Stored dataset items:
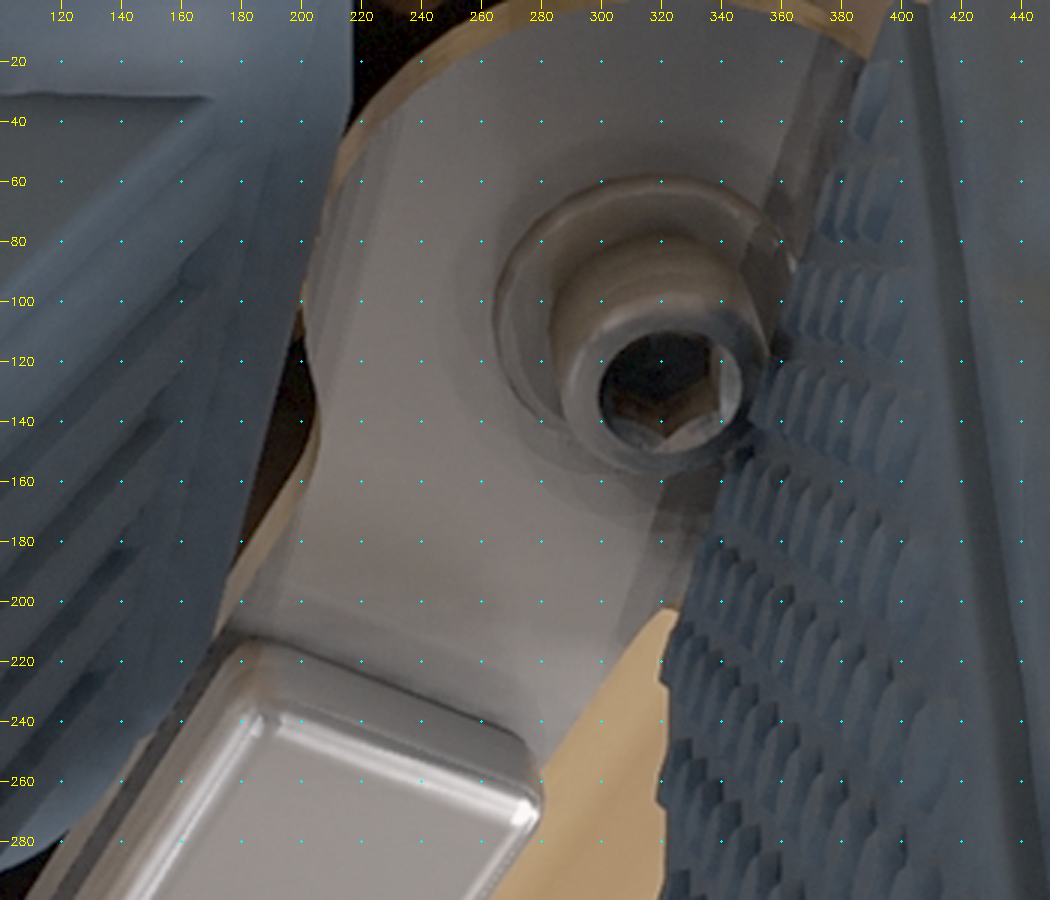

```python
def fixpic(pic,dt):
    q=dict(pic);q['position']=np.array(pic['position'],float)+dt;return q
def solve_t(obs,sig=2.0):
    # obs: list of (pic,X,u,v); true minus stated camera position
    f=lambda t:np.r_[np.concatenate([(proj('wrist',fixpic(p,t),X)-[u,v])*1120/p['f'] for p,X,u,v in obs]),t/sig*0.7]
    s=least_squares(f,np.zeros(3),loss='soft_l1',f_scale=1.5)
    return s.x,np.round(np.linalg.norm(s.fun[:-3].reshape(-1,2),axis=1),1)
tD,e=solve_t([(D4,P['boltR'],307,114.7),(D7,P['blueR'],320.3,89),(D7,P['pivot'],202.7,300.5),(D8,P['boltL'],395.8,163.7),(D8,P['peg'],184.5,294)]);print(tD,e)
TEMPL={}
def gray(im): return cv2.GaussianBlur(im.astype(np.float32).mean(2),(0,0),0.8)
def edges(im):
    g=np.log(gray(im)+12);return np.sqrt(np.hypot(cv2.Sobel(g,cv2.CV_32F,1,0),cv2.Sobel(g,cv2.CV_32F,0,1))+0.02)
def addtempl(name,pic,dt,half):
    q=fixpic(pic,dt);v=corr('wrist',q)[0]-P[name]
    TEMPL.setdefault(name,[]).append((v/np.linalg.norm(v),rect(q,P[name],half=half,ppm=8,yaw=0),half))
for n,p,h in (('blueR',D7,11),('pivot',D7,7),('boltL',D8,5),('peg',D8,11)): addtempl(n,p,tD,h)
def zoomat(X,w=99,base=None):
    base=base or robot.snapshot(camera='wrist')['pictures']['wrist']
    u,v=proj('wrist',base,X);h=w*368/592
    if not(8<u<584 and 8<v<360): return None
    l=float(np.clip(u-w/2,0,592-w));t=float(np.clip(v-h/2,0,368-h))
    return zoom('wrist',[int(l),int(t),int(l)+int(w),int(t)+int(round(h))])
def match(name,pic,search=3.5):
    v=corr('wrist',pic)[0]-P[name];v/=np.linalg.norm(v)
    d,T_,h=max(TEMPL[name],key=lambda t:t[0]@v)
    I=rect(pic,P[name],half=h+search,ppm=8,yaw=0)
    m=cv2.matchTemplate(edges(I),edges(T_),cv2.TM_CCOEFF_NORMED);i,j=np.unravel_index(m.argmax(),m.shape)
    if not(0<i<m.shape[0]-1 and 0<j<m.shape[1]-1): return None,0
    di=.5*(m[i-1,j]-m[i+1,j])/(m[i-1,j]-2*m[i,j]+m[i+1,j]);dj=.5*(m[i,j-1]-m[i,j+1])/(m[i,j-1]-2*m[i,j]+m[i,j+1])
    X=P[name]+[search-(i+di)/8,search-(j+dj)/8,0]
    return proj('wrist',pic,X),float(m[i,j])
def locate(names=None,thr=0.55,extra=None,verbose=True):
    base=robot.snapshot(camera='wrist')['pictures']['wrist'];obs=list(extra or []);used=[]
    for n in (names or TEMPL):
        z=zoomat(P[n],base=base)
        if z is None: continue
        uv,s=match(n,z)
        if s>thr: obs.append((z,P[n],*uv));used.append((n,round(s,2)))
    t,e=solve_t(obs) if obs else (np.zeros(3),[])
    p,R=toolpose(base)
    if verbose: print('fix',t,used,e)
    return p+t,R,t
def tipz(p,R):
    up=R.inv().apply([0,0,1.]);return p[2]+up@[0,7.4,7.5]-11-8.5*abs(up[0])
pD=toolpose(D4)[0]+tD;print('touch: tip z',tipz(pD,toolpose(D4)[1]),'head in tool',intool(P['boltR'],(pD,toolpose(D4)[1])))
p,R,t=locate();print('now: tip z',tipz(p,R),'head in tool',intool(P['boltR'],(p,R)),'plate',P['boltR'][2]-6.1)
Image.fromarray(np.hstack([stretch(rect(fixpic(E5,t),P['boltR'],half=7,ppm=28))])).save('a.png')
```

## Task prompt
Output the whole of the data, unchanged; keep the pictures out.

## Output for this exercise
```python
def fixpic(pic,dt):
    q=dict(pic);q['position']=np.array(pic['position'],float)+dt;return q
def solve_t(obs,sig=2.0):
    # obs: list of (pic,X,u,v); true minus stated camera position
    f=lambda t:np.r_[np.concatenate([(proj('wrist',fixpic(p,t),X)-[u,v])*1120/p['f'] for p,X,u,v in obs]),t/sig*0.7]
    s=least_squares(f,np.zeros(3),loss='soft_l1',f_scale=1.5)
    return s.x,np.round(np.linalg.norm(s.fun[:-3].reshape(-1,2),axis=1),1)
tD,e=solve_t([(D4,P['boltR'],307,114.7),(D7,P['blueR'],320.3,89),(D7,P['pivot'],202.7,300.5),(D8,P['boltL'],395.8,163.7),(D8,P['peg'],184.5,294)]);print(tD,e)
TEMPL={}
def gray(im): return cv2.GaussianBlur(im.astype(np.float32).mean(2),(0,0),0.8)
def edges(im):
    g=np.log(gray(im)+12);return np.sqrt(np.hypot(cv2.Sobel(g,cv2.CV_32F,1,0),cv2.Sobel(g,cv2.CV_32F,0,1))+0.02)
def addtempl(name,pic,dt,half):
    q=fixpic(pic,dt);v=corr('wrist',q)[0]-P[name]
    TEMPL.setdefault(name,[]).append((v/np.linalg.norm(v),rect(q,P[name],half=half,ppm=8,yaw=0),half))
for n,p,h in (('blueR',D7,11),('pivot',D7,7),('boltL',D8,5),('peg',D8,11)): addtempl(n,p,tD,h)
def zoomat(X,w=99,base=None):
    base=base or robot.snapshot(camera='wrist')['pictures']['wrist']
    u,v=proj('wrist',base,X);h=w*368/592
    if not(8<u<584 and 8<v<360): return None
    l=float(np.clip(u-w/2,0,592-w));t=float(np.clip(v-h/2,0,368-h))
    return zoom('wrist',[int(l),int(t),int(l)+int(w),int(t)+int(round(h))])
def match(name,pic,search=3.5):
    v=corr('wrist',pic)[0]-P[name];v/=np.linalg.norm(v)
    d,T_,h=max(TEMPL[name],key=lambda t:t[0]@v)
    I=rect(pic,P[name],half=h+search,ppm=8,yaw=0)
    m=cv2.matchTemplate(edges(I),edges(T_),cv2.TM_CCOEFF_NORMED);i,j=np.unravel_index(m.argmax(),m.shape)
    if not(0<i<m.shape[0]-1 and 0<j<m.shape[1]-1): return None,0
    di=.5*(m[i-1,j]-m[i+1,j])/(m[i-1,j]-2*m[i,j]+m[i+1,j]);dj=.5*(m[i,j-1]-m[i,j+1])/(m[i,j-1]-2*m[i,j]+m[i,j+1])
    X=P[name]+[search-(i+di)/8,search-(j+dj)/8,0]
    return proj('wrist',pic,X),float(m[i,j])
def locate(names=None,thr=0.55,extra=None,verbose=True):
    base=robot.snapshot(camera='wrist')['pictures']['wrist'];obs=list(extra or []);used=[]
    for n in (names or TEMPL):
        z=zoomat(P[n],base=base)
        if z is None: continue
        uv,s=match(n,z)
        if s>thr: obs.append((z,P[n],*uv));used.append((n,round(s,2)))
    t,e=solve_t(obs) if obs else (np.zeros(3),[])
    p,R=toolpose(base)
    if verbose: print('fix',t,used,e)
    return p+t,R,t
def tipz(p,R):
    up=R.inv().apply([0,0,1.]);return p[2]+up@[0,7.4,7.5]-11-8.5*abs(up[0])
pD=toolpose(D4)[0]+tD;print('touch: tip z',tipz(pD,toolpose(D4)[1]),'head in tool',intool(P['boltR'],(pD,toolpose(D4)[1])))
p,R,t=locate();print('now: tip z',tipz(p,R),'head in tool',intool(P['boltR'],(p,R)),'plate',P['boltR'][2]-6.1)
Image.fromarray(np.hstack([stretch(rect(fixpic(E5,t),P['boltR'],half=7,ppm=28))])).save('a.png')
```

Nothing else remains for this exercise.